New JSCEAL Infostealer Malware Targets Windows Systems to Steal Login Credentials

New JSCEAL Infostealer Malware Targets Windows Systems to Steal Login Credentials

A sophisticated information-stealing tool known as JSCEAL has evolved significantly in recent months, deploying advanced anti-analysis techniques and hardened command-and-control infrastructure to target users of cryptocurrency applications on Windows systems.

Security researchers from Cato CTRL discovered the enhanced malware variant during an active campaign that began in August 2025, marking a substantial shift in the threat actor’s operational capabilities.

JSCEAL, an infostealer initially documented by Check Point Research in July 2025, has been actively targeting cryptocurrency enthusiasts and financial application users.

The malware specializes in harvesting login credentials and sensitive authentication data from infected Windows systems.

What distinguishes the August 2025 campaign from previous variants is the threat actors’ adoption of a completely redesigned infrastructure architecture combined with reinforced anti-detection mechanisms.

The transition from the legacy campaign to the new variant reveals deliberate operational planning by threat actors.

In the first half of 2025, JSCEAL relied on multi-word, hyphenated C2 domain names such as “download-app-windows[.]com” with consistent .com top-level domains.

Beginning August 20, 2025, operators deployed an entirely new infrastructure strategy utilizing single-word domain names like “emberstolight[.]com” with diverse TLDs including .org, .link, and .net.

Bulk registration of these domains at regular intervals suggests an automated provisioning workflow designed for scalability and evasion.

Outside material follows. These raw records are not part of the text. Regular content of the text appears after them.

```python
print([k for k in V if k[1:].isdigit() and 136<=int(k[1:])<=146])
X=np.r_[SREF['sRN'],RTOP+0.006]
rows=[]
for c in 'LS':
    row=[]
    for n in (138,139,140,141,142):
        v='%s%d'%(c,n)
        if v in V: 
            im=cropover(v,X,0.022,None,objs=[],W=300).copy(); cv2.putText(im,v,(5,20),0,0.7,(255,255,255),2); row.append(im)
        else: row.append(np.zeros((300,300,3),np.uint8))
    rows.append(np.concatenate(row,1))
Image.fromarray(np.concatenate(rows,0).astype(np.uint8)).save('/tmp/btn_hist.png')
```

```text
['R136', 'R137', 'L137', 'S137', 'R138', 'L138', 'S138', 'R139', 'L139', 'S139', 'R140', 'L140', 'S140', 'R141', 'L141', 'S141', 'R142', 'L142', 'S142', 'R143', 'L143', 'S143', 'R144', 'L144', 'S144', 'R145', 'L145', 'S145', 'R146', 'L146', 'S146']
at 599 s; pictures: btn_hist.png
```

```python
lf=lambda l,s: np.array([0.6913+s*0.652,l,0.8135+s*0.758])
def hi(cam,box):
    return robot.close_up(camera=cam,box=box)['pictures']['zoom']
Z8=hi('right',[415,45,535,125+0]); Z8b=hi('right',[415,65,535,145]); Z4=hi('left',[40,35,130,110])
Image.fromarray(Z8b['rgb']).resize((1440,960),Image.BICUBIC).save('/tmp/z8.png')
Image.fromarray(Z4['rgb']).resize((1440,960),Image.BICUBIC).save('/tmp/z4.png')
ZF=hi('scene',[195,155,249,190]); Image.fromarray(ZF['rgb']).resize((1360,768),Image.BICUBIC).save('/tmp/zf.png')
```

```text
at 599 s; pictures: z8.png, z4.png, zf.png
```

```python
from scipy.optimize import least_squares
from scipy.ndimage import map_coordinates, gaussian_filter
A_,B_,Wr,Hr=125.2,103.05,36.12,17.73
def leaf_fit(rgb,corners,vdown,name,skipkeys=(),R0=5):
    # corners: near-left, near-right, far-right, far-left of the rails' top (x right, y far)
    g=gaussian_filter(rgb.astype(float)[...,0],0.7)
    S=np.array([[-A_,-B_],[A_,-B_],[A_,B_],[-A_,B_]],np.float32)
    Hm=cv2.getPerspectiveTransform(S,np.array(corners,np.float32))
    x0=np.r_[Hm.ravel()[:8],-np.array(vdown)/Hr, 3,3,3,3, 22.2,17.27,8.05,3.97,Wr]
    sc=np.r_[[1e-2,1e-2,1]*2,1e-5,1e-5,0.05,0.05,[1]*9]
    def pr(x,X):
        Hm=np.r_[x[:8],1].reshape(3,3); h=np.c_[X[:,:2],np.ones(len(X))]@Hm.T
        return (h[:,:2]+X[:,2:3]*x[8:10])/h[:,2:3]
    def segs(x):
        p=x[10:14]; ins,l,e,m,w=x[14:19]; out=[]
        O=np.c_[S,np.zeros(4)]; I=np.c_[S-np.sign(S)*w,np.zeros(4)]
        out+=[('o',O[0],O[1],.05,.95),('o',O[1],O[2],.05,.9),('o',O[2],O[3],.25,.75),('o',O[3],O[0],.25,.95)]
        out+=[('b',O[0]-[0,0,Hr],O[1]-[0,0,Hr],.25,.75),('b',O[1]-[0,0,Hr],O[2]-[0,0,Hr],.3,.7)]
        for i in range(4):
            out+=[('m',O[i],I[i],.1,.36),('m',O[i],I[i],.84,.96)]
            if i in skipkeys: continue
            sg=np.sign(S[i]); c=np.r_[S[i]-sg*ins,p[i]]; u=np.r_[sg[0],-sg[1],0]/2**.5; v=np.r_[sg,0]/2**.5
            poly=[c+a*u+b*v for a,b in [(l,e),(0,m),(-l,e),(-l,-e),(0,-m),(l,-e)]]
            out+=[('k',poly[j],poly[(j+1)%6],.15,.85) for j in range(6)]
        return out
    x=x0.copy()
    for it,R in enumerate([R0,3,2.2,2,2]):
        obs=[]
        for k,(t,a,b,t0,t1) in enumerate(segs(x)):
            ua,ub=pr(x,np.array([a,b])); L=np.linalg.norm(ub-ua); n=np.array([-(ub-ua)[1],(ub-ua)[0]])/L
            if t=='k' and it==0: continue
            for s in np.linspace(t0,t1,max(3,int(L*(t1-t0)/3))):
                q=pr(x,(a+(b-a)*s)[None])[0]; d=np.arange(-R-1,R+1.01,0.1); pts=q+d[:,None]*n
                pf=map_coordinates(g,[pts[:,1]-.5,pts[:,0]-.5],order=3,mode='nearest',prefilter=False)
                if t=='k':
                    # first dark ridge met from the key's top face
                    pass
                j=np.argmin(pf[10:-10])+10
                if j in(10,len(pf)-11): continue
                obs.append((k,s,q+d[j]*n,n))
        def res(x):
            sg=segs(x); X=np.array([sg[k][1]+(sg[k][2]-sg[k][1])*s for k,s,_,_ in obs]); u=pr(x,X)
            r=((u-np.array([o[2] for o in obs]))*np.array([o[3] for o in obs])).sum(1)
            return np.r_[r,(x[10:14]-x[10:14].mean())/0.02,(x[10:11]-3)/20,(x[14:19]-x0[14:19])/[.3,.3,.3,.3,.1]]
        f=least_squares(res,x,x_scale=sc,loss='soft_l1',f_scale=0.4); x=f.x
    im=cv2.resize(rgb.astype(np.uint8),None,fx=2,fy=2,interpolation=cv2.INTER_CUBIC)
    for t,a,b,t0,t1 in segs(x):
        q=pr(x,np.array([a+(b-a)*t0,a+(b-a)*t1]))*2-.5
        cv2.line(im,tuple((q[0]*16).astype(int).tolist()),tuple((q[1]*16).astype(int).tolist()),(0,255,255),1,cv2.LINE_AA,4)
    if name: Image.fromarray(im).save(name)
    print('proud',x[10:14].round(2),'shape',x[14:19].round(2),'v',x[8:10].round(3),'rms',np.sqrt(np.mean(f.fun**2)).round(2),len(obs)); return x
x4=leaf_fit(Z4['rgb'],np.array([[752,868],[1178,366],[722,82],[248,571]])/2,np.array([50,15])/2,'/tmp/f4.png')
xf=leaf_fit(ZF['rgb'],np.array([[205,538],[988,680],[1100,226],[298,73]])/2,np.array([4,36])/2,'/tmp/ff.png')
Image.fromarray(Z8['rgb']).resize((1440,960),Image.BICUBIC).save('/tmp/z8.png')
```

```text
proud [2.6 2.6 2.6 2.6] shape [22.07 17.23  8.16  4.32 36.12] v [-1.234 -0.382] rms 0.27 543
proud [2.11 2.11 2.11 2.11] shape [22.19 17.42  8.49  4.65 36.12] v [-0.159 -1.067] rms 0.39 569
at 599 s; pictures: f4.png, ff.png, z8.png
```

Advanced Anti-Analysis Safeguards

The updated JSCEAL implementation incorporates multiple layers of security bypassing and anti-analysis controls that complicate traditional threat detection methods.

The infrastructure implements strict access control filtering that returns HTTP 404 responses to any requests lacking a PowerShell User-Agent header, effectively preventing analysis via standard browsers or sandbox environments.

When legitimate PowerShell requests arrive, the server responds with a fake PDF file rather than delivering the actual payload immediately.

C2 Fake PDF Error.

This multi-stage payload retrieval approach creates an additional validation layer. The malware script verifies PDF delivery before proceeding to request the “/script” endpoint, where the operational payload actually resides.

This deliberate staging increases infection chain stealth and hinders automated security analysis.

The PowerShell script has been significantly refactored to improve both functionality and evasion capabilities.

The new version replaces hardcoded scheduled task implementations with COM object interactions for Windows Task Scheduler, providing greater flexibility and reduced static indicators.

Additionally, the loader now supports multiple payload content types including raw bytes, JSON, and MIME formats, enabling operators to adapt payloads dynamically.

Earlier variants contained multiple hardcoded domains; the August 2025 campaign simplified this to reference a single hardcoded domain, making the loader substantially more challenging to fingerprint using traditional static analysis techniques.

Detection and Protection

Despite its sophisticated evasion techniques, JSCEAL’s reliance on PowerShell communication with hardcoded C2 domains left detectable patterns.

Organizations protected by the Cato SASE Cloud Platform benefit from automatic threat detection and blocking mechanisms.

Cato IPS blocked PowerShell traffic.
Cato IPS blocked PowerShell traffic.

Cato’s security infrastructure identifies domain patterns, staged PDF validation routines, and PowerShell-based C2 communication, preventing payload execution before the malware can establish persistence.

JSCEAL’s August 2025 evolution demonstrates that modern malware threats succeed not through dramatic exploits but through incremental refinement of evasion techniques.

The sophisticated infrastructure, layered access controls, and hardened loader design reflect mature operational security practices.

Organizations must implement defense strategies emphasizing behavioral detection, network visibility, and cloud-based threat prevention to counter these evolving information stealers effectively.